Erickson Senior Living
- Industry: Retirement community owner, manager, developer
- Founded: 1983
- Headquarters: Catonsville, Maryland
- Key people: R. Alan Butler, CEO Debra B. Doyle, COO Christian Sweetser, CFO
- Services: Independent living, assisted living, memory and skilled nursing care
- Number of employees: 17,000+
- Parent: Redwood Capital Investments LLC
- Website: www.ericksonseniorliving.com

= Erickson Senior Living =

American retirement community developer

Erickson Senior Living is an owner, manager and developer of retirement communities in the United States. It provides independent living, assisted living, memory and skilled nursing care, managing 20 campus-style retirement communities in 11 states.
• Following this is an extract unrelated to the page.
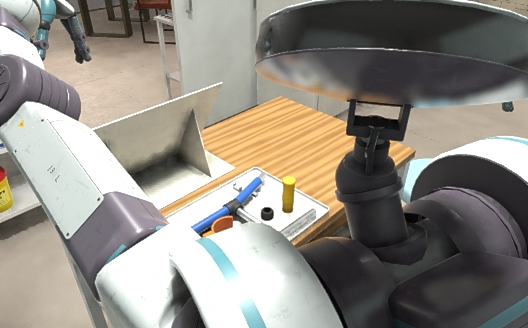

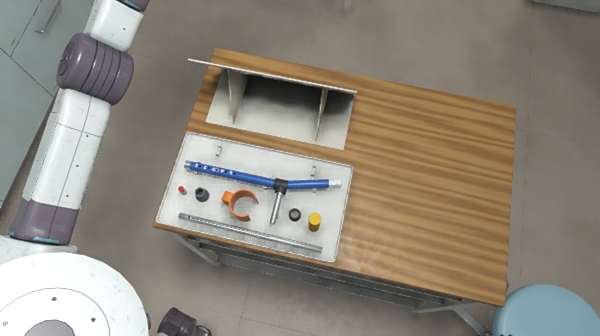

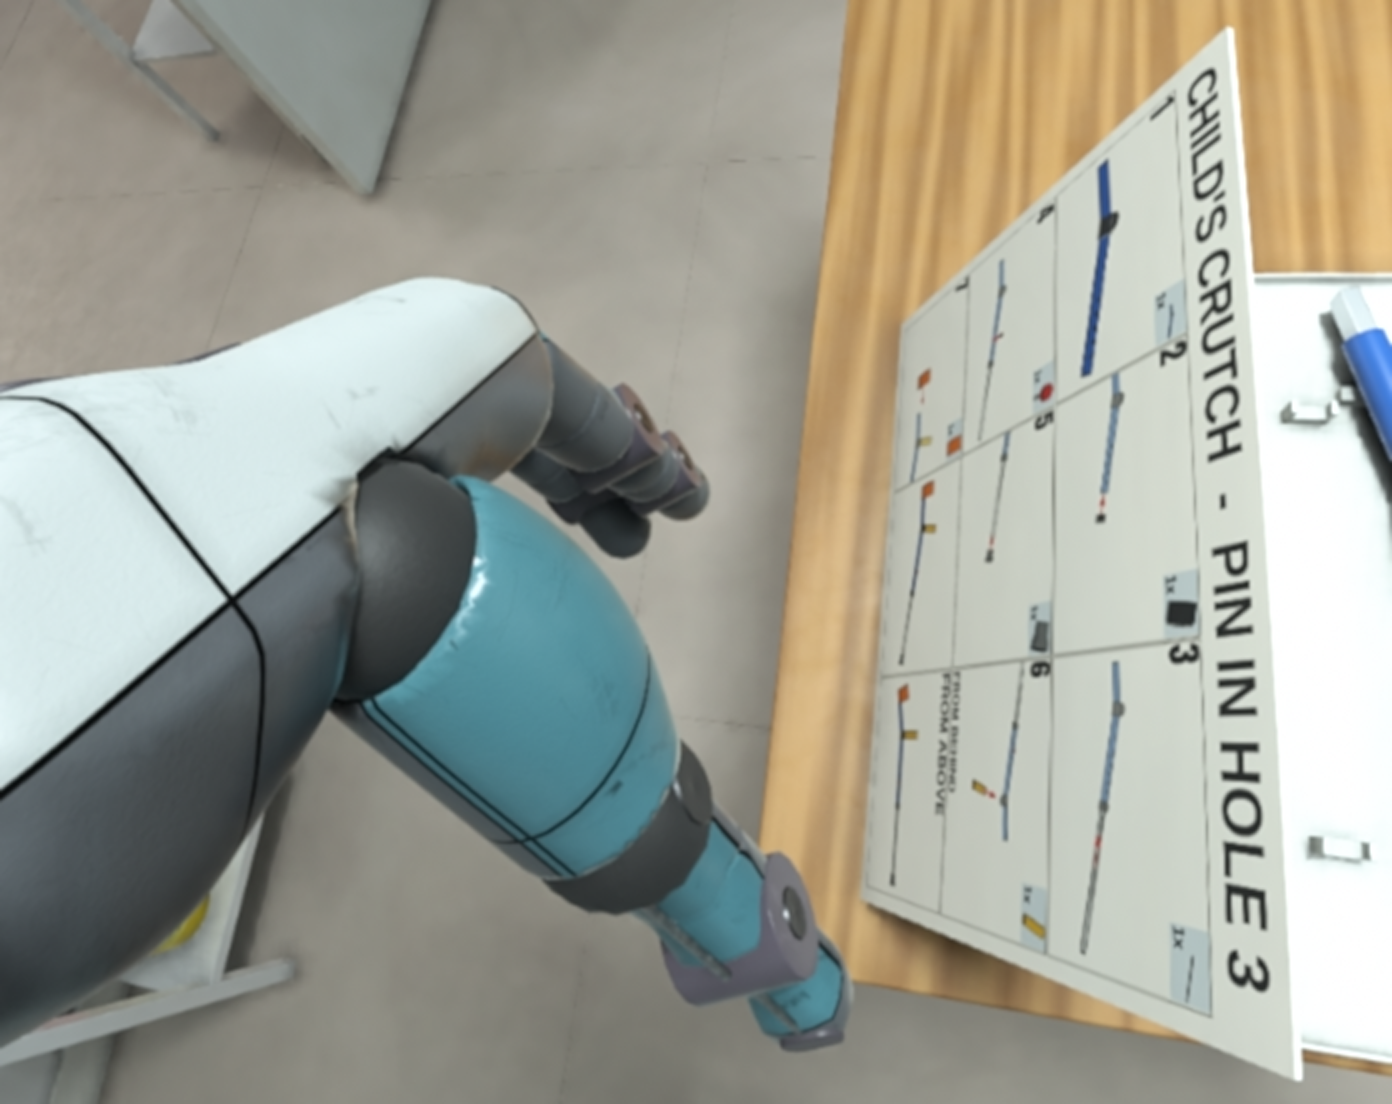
Headquartered in Catonsville, Maryland, it employs over 17,000 people for 24,000 residents as of 2024.

==Company history==

Erickson Senior Living was founded in 1983 by John C. Erickson as Erickson Retirement Communities. The first location was a conversion of a Baltimore seminary in Catonsville, Maryland. By 2009, Erickson operated a billion-dollar portfolio of properties in states from Massachusetts to Texas.
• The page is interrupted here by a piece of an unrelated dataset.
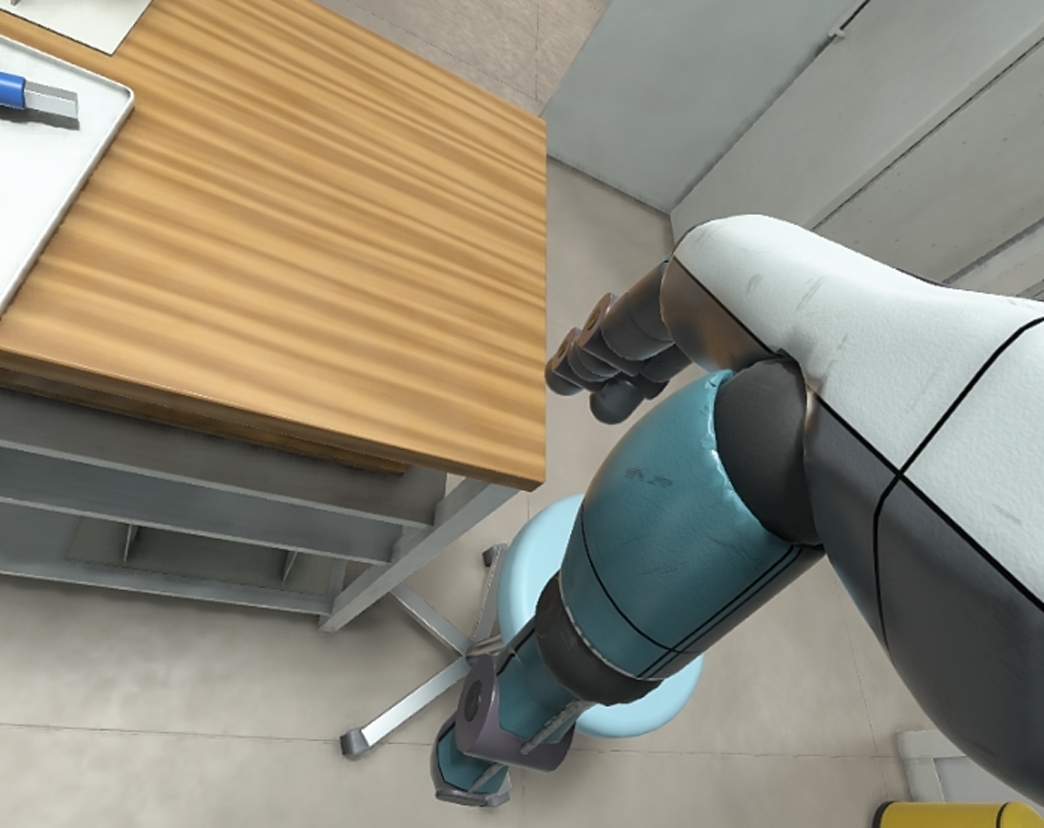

Erickson filed for Chapter 11 bankruptcy in 2009. The majority of that company's assets were purchased by Redwood Capital Investments, LLC for $365 million, and a new Erickson Living company was created as a subsidiary of Redwood Capital Investments, LLC. The company was renamed Erickson Senior Living in 2021.
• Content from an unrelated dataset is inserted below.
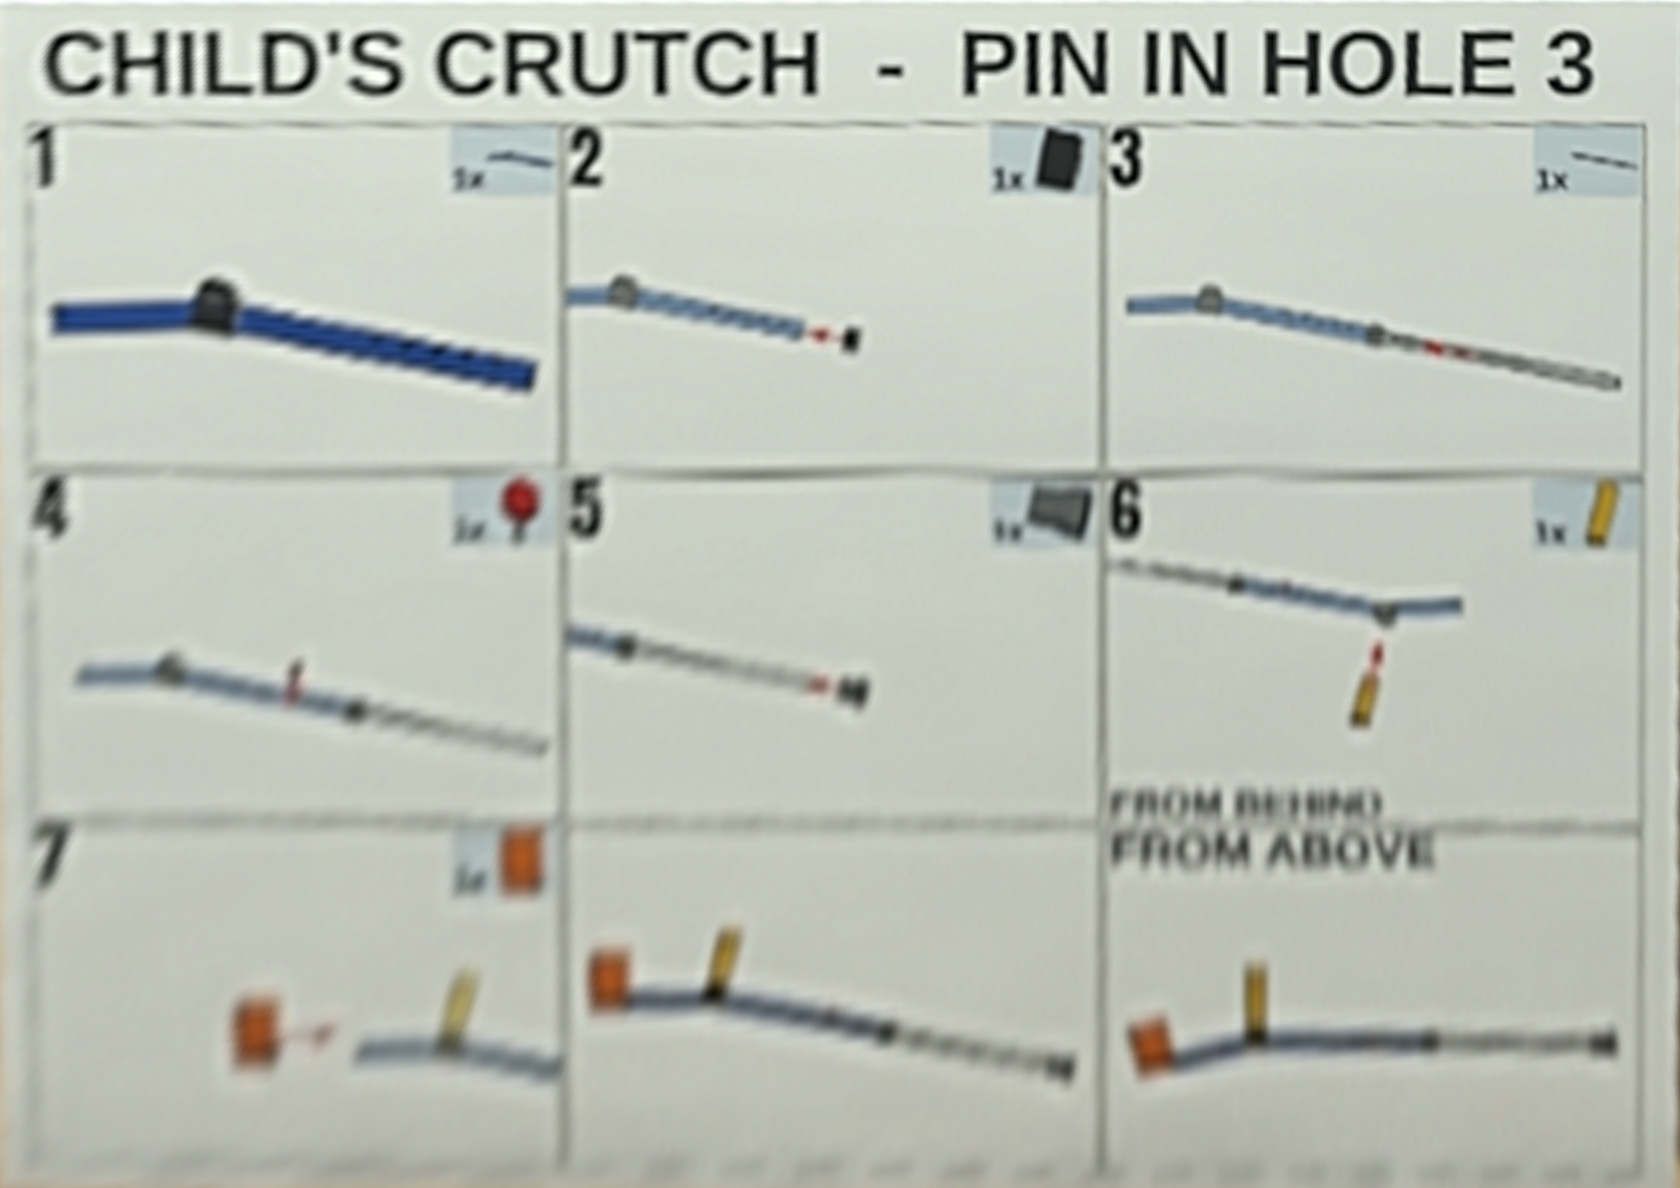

In 2022, Redwood Capital Investments added an ownership stake in LCS, another senior living provider.

==Properties and services==

Erickson Senior Living owns, manages, and operates campus-style retirement communities that provide independent living, assisted living, memory care and skilled nursing care. Residents pay an upfront deposit to secure an apartment home and a single monthly fee to cover most living expenses. Residents pay only for services they want or need, and if a resident moves out or dies, a percentage of the deposit is returned to them or their heirs when a new tenant for the apartment is found. As of 2018, Erickson had 20 managed communities in eleven states.

==Awards and recognition==
In 2015, Erickson Senior Living was ranked as one of the top 10 senior living providers in the Assisted Living Federation of America's (ALFA) annual ranking of senior living providers by resident capacity. In that same listing, Erickson Senior Living ranked in the top five of independent living providers. In 2022, the American Seniors Housing Association (ASHA) ranked Erickson Senior Living as 14th largest senior housing owner and 5th largest senior housing operator in the ASHA 50, a listing of the largest owners and operators of senior housing communities in the United States.